A Different Mirror Metaphors and Similes

The Title? Metaphor

In case anyone was wondering, the first engagement with metaphor that for the reader of A Different Mirror is, well, a different mirror. History is a mirror that does not reflect the complete image. Within that reflection are people and stories which aren’t seen, but are nevertheless there.

“To become visible is to see ourselves and each other in a different mirror of history.”

Make Your People Go

No U.S. President was more ferociously malevolent in drafting and implementing policies toward the Native American tribes living in America than Andrew Jackson. Both openly and secretly, actively and through processes of omission, Jackson was always working toward his ultimate ambition on the subject: an Indian-free America. In fact, forcibly moving thousands to the other side of the Mississippi River was, in Jackson’s view, not just legally acceptable, but based upon a morally righteous foundation steeped in Biblical metaphor:

“I feel conscious of having done my duty to my red children”

Immigration Logic

Sudden massive influxes of immigration from one specific country or region has a logic that is entirely divorced from any racist xenophobia that seeks to attach nefarious purposes of subversion. The arrival of hundreds of thousands Japanese into America in the latter half of the 19th century stemmed not from any indecipherable agenda, but a simple mathematical equation combined with a metaphorical image: to protect themselves from western imperialism like that suffered by China, Japan raised taxes to build a mighty army. The burden of taxation proved far too great resist, especially when they began hearing about how easy it was to exponentially increase one’s income by going to the rapidly developing United States.

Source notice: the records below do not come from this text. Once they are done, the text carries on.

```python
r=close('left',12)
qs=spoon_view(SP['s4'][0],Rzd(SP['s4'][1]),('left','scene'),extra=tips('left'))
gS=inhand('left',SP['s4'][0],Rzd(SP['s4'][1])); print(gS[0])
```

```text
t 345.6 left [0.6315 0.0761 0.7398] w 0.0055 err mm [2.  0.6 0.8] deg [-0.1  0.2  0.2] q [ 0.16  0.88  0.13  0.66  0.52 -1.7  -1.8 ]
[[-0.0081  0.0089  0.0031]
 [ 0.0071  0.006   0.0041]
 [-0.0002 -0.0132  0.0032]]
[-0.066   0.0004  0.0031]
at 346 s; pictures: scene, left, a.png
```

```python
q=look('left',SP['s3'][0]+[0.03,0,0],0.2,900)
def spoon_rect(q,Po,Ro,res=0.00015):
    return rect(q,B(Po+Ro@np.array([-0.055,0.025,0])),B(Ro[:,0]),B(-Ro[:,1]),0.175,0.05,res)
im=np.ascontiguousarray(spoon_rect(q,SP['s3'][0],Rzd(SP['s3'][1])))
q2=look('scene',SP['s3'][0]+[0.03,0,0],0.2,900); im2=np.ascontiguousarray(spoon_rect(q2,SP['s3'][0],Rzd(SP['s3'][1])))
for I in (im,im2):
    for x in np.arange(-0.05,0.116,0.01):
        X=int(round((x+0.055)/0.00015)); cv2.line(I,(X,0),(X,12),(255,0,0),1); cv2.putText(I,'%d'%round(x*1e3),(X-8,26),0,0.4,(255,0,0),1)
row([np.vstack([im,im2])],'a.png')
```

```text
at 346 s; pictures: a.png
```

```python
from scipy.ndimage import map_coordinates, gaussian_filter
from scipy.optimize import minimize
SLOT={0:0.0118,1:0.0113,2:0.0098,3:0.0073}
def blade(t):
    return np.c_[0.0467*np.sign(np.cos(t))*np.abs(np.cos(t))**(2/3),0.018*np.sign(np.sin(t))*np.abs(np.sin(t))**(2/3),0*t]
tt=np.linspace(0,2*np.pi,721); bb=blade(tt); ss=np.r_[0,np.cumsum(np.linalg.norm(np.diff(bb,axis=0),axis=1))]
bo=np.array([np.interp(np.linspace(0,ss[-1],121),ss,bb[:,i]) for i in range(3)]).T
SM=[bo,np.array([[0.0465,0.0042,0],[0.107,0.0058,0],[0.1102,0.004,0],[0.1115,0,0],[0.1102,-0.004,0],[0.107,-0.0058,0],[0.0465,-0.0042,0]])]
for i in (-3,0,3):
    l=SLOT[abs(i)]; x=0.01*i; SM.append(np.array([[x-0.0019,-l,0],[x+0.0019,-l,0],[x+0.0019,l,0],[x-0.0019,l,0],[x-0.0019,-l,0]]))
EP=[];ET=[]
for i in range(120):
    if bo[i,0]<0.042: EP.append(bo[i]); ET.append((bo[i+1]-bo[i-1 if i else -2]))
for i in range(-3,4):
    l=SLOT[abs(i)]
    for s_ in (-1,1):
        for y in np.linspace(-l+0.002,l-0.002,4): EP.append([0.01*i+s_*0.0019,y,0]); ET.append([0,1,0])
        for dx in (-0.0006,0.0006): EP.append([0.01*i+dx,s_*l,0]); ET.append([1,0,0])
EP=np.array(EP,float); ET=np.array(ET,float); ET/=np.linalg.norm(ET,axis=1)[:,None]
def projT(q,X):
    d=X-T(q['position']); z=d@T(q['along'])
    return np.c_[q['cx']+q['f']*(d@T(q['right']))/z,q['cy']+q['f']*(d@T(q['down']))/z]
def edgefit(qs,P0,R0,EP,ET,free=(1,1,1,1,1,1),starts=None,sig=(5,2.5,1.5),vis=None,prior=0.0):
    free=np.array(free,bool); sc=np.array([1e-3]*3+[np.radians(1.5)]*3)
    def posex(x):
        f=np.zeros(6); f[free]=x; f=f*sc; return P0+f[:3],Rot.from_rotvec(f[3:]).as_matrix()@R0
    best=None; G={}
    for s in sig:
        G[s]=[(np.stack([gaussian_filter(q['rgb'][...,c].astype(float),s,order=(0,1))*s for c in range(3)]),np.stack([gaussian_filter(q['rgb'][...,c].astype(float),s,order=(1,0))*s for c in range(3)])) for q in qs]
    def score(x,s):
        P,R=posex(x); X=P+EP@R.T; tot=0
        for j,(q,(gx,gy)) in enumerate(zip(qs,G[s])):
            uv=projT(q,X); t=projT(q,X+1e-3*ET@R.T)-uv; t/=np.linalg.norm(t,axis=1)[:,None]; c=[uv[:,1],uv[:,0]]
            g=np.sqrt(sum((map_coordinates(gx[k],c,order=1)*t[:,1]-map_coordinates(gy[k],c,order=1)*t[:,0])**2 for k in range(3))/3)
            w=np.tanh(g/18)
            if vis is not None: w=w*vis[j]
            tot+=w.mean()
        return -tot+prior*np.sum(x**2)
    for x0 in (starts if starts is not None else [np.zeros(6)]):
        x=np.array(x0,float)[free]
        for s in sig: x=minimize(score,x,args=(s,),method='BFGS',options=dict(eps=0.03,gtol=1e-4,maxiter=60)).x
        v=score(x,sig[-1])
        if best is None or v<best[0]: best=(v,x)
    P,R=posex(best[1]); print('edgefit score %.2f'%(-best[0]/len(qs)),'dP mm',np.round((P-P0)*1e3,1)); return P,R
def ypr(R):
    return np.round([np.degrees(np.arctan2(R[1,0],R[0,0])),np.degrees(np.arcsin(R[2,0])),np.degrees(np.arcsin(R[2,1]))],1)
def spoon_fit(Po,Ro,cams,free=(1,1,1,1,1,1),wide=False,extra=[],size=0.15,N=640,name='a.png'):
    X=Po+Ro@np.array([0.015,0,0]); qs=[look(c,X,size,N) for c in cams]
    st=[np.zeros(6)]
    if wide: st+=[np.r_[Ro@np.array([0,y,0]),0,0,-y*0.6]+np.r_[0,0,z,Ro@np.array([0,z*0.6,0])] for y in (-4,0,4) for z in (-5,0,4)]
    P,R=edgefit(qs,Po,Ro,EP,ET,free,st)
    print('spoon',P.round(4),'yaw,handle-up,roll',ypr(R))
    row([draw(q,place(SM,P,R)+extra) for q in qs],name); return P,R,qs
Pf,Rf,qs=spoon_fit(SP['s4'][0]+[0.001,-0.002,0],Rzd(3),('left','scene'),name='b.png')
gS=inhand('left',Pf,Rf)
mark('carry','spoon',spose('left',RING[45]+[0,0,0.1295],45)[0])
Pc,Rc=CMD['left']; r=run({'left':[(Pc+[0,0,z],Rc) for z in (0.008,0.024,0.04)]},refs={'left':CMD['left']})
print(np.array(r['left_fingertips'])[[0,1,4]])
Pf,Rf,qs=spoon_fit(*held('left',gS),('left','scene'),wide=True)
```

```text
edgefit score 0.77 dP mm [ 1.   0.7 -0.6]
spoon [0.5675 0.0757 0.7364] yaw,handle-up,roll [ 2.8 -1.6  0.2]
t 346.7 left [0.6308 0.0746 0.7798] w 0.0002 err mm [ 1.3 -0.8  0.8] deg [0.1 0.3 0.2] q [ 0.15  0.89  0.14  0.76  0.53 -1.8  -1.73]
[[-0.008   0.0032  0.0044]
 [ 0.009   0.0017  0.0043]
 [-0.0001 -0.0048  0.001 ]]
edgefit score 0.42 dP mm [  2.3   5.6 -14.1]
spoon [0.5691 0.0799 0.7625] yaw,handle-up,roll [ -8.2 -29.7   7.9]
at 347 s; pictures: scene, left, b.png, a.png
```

“In America, money grew on trees.”

The WASP Homeland

Generally speaking, the term “manifest destiny” is used to refer specifically to a doctrine of expansionism that said because America was a connected continent (or sub-continent) it had the right all land which stretched out uninterrupted. The author argues that there is something even more sinister than that at work; a racist component fed by religion. Westward expansion was less a land grab for political purposes than territorial warfare designed to preserve racial purity or:

“Franklin’s America of `the lovely white.’”

Herman Melville

Not quite the last word—but only a few paragraphs shy—is handed over to Herman Melville as the location for a definition of the America which should be seen quite clearly in that different mirror:

“You cannot spill a drop of American blood without spilling the blood of the whole world.”